When great vision is mentioned some people think of large raptors streaking toward prey from hundreds of feet in the air, while others call to mind classical philosophers and founders of nations. Biologists… they think of shrimp. Mantis shrimp, to be precise.
Their eyes are split into three zones, with compound eyes on top and bottom and a strip in the middle which allows for more precise image development. The result is something akin to a pixelated top and bottom for an image with a horizontal center band. In theory this would less effective, not more, than the vision of many other creatures. Then come the extras…
The cone cells in human eyes recognize red, blue and green colors, and the different levels of each allow our brains to process hundreds of gradients of hue associated to the mixtures of each.
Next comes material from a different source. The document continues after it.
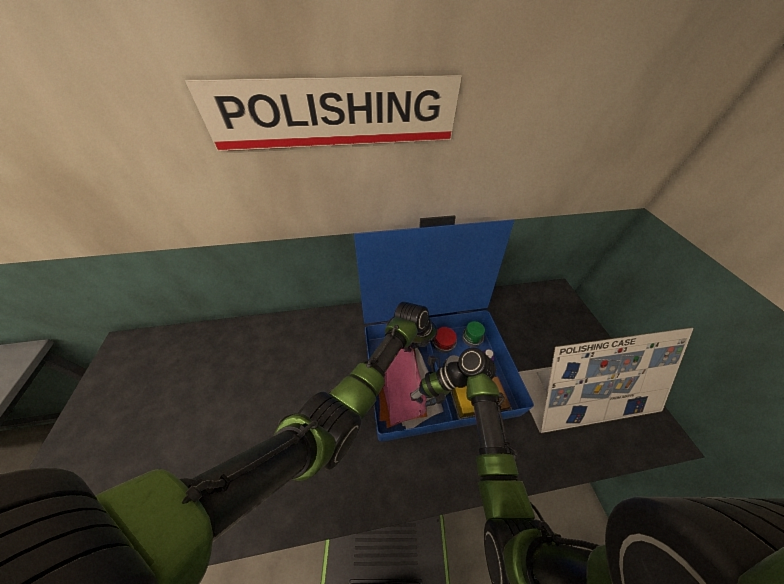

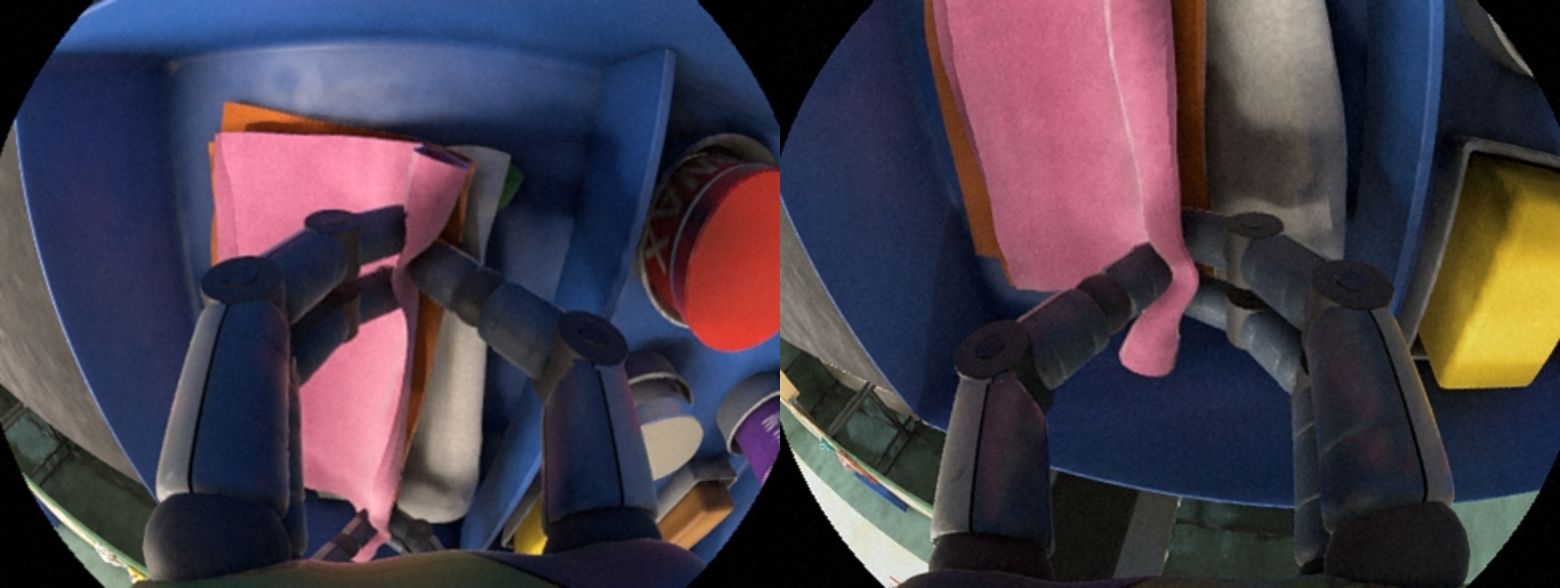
Some animals’ eyes are able to recognize other colors, and even ultraviolet bands. Typically, those creatures will still have three (on rare occasions, four) wavelengths they can detect, which means that an animal might not recognize reds or greens but could see somewhat into the ultraviolet spectrum. A mantis shrimp? It sees twelve.
Because of the compound eyes, the extra color receptors aren’t initially as impressive as they might sound. To explain, imagine an old 8-bit character design… say, the original Mario from Donkey Kong and Super Mario Bros. It’s impossible to mistake that for a photograph because it lacks detail. The mantis shrimp eyes (with the exception of the center band) lack detail… what is happening with the color receptors is that the individual blocks can be colored in a variety of ways, not simply red, green and blue.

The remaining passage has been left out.